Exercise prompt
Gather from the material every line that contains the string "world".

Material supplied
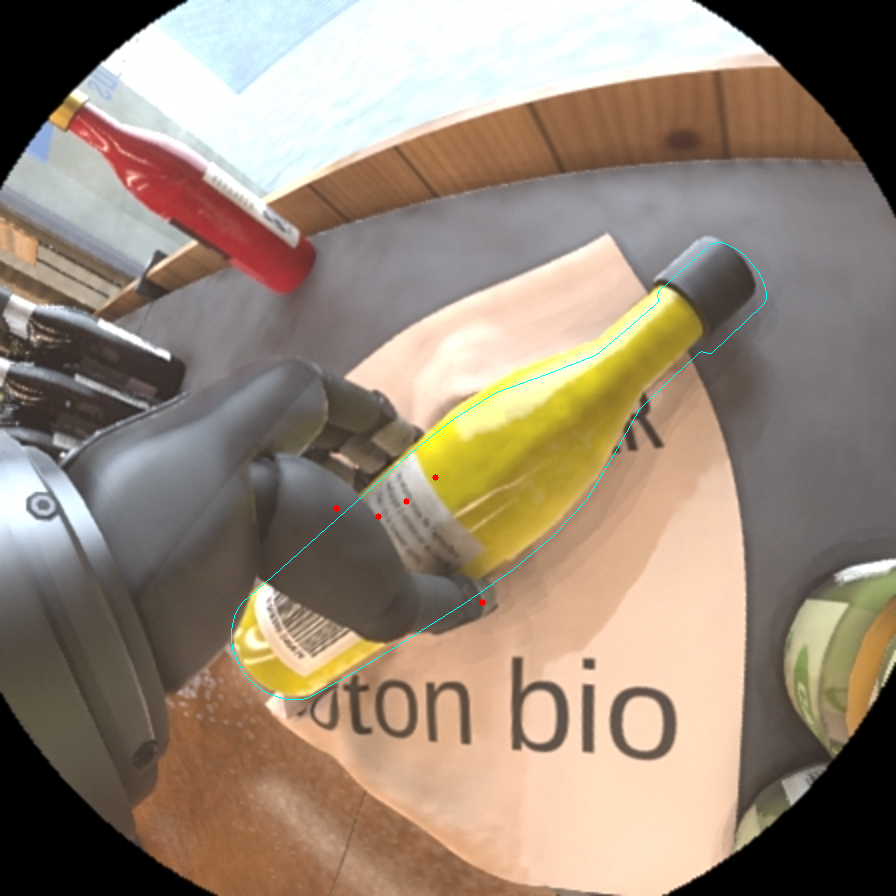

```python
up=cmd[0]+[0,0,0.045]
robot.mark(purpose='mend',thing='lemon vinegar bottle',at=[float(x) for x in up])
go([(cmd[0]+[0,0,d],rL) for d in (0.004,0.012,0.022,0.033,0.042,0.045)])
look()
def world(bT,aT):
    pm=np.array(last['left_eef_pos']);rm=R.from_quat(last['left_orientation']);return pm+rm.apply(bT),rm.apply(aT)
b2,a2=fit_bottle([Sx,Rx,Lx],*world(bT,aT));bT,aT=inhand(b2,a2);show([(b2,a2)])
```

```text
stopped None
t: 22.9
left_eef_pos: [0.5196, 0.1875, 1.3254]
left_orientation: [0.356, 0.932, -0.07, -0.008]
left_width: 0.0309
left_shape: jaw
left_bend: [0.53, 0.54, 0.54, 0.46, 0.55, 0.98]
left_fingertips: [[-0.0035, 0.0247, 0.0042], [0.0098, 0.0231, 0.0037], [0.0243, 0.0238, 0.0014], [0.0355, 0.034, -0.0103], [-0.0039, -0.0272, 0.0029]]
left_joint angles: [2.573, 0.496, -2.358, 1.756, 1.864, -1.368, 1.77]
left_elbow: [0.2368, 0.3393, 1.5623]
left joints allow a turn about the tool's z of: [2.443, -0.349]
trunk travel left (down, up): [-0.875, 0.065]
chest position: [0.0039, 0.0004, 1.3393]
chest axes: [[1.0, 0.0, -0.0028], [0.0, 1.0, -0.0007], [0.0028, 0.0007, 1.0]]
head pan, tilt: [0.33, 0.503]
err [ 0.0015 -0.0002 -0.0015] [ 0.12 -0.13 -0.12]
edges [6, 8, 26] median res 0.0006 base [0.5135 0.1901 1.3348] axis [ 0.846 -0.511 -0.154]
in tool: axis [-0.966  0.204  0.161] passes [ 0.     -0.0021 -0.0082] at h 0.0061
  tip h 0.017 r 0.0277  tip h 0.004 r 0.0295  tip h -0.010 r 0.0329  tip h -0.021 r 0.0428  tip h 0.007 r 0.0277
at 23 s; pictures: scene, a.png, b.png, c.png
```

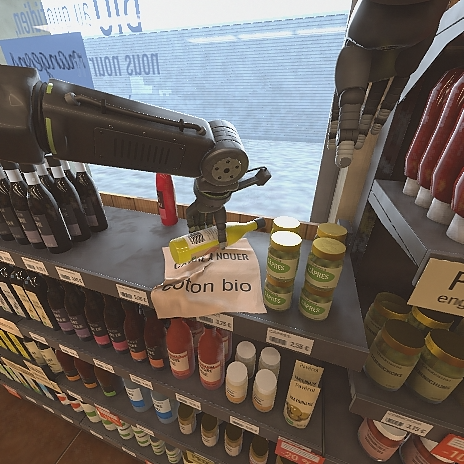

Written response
def world(bT,aT):
b2,a2=fit_bottle([Sx,Rx,Lx],*world(bT,aT));bT,aT=inhand(b2,a2);show([(b2,a2)])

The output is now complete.